WebFile doesn’t have many options and none for manipulating dates. So I depend on DynaPdf or it won’t work, which is always an option ;-).

The change to allow setting creation date was made in DynaPDF earlier this year.
So please use current plugins.

As I wrote I’m using the latest release. And it is changing the creation date within the pdf (=good), but it is changing the macOS date to 01.01.1980 as shown above (=bad).

You man you want to use folderItem properties to set back the dates there for the file itself?

No.
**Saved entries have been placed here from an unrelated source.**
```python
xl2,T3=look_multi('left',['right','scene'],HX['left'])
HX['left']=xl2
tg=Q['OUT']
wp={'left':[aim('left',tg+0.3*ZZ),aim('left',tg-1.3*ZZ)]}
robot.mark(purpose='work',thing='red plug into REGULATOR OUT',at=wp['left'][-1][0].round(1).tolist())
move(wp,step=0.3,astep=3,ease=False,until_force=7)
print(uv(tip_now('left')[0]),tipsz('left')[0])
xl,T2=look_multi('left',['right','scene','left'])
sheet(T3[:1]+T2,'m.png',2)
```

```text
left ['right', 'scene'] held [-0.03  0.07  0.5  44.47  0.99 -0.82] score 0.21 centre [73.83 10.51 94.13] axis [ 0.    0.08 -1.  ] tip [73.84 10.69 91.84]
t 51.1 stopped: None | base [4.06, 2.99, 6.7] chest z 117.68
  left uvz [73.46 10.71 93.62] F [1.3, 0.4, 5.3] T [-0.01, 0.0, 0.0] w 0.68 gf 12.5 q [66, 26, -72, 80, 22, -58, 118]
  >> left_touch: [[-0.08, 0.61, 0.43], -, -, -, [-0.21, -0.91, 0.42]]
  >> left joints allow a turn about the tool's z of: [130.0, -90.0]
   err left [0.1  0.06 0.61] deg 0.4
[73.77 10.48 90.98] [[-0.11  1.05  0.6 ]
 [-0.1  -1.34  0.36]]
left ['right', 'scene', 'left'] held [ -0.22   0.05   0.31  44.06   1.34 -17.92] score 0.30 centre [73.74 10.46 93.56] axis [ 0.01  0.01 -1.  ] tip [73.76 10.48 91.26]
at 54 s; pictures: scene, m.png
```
I’m using web files in Xojo to store DynaPdfFiles (via CreateInMemory). I’m successfully zipping those web files into one web file with your ArchiveMBS Plugin and the user can download that file.
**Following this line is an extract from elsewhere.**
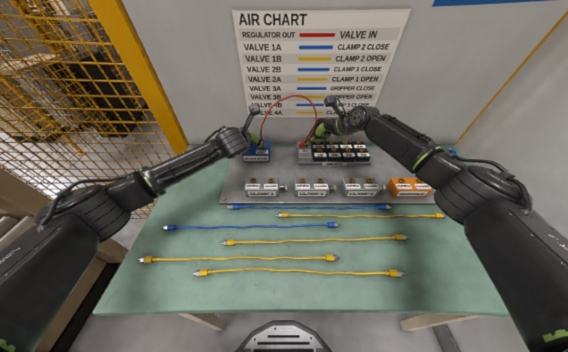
All I’m trying to achieve is changing the creation date within the pdf Properties of each pdf. This works indeed fine with

call pdf.SetDocInfoEx pdf.kdiCreationDate, "", "D:20150418131854Z12'34'

But at least in my scenario above, it apparently changes as well the creation date of the “physical file” in the zip. As shown above that date of each modified pdf with the above command shows as if it was created on 19800101. Weird … When I’m changing the CreationDate to something else, i.e "D:20150418131854Z12’34’` this works as well, but the physical file will again have 198001001 as it’s creation date.